45. Bölüm : YENİ

En başından başla
                                    

Efekan güldü. "Eskiden olsa, ne pahasına olursa olsun seni korurdum. Senin arkanda dururdum ve seni anlardım! Bak ne haldeyiz.." Bu gülüşünün altında acı gözyaşları vardı ama Efekan onları bize göstermiyordu.

"Eğer gerçekten beni öldürmek istiyorsan..." diye başladı Ali söze. "Bekleme, vur beni."

"Yok arkadaş, sen gel buna yeni kimlik ayarla, bunu hapisten kaçır sonra bu böyle yapsın! Boşuna mı uğraştım lan ben o kadar?" diye söylendi Uzay ama Ali onu takmıyordu.
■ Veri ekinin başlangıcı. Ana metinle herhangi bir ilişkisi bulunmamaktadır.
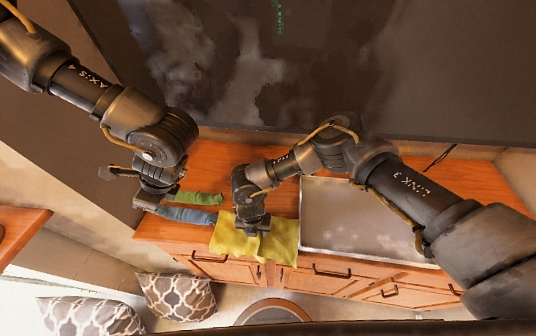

"Yemin ettim." dedi Efekan ve silahı Alihan'ın göğüsüne doğrulttu. "Seni öldüreceğim."

Ben ne olduğunu anlamadan silah patladığında sıçramıştım. Korkulu gözlerle karşımdaki manzaraya baktığımda, Efekan'ın silah tutan kolunun havada olduğunu gördüm. Alihan o sıra kolunu tutuyordu Efekan'ın. Büyük ihtimalle onu engellemeye çalışmıştı.

Uzay aralarına girdiğinde silahı alıp kendi beline yerleştirdi ve Efekan'a döndü. Onu omuzlarından tutarak koltuğa oturttu. "Sen otur bir sakinleş önce."

Fazla sessizdi. Efekan oturuyor sesini çıkarmıyordu. Ali ise bana bakıyordu ama ben ona değil, Koray'a bakıyordum.

O ne hissediyordu? Üç sene önce dostu tarafından vurulmuştu ve ölümden dönmüştü. Şimdi o eski dostu karşısında kanlı canlı duruyordu. Nasıl hissediyordu?

"Alihan Karalı artık yok." dedi Uzay. "Alkan Kalaça var. Onu da beğenmiyorsanız bu benim sorunum değil fakat bir sorunumuz var."

"Ne?" diye sordu Efe.

"Kalacak bir yeri yok."

"Sokakta kalsın?" dedi Efe ters ters. "Bir de buna evimizi mi açalım?"

Uzay bana baktı. "Leyla ile birlikte burada mı yaşıyorsun?"

"Evet." dedim kısaca.

"Burada kalmayacak herhalde?" diye atladı Efekan. "Siktirsin gitsin."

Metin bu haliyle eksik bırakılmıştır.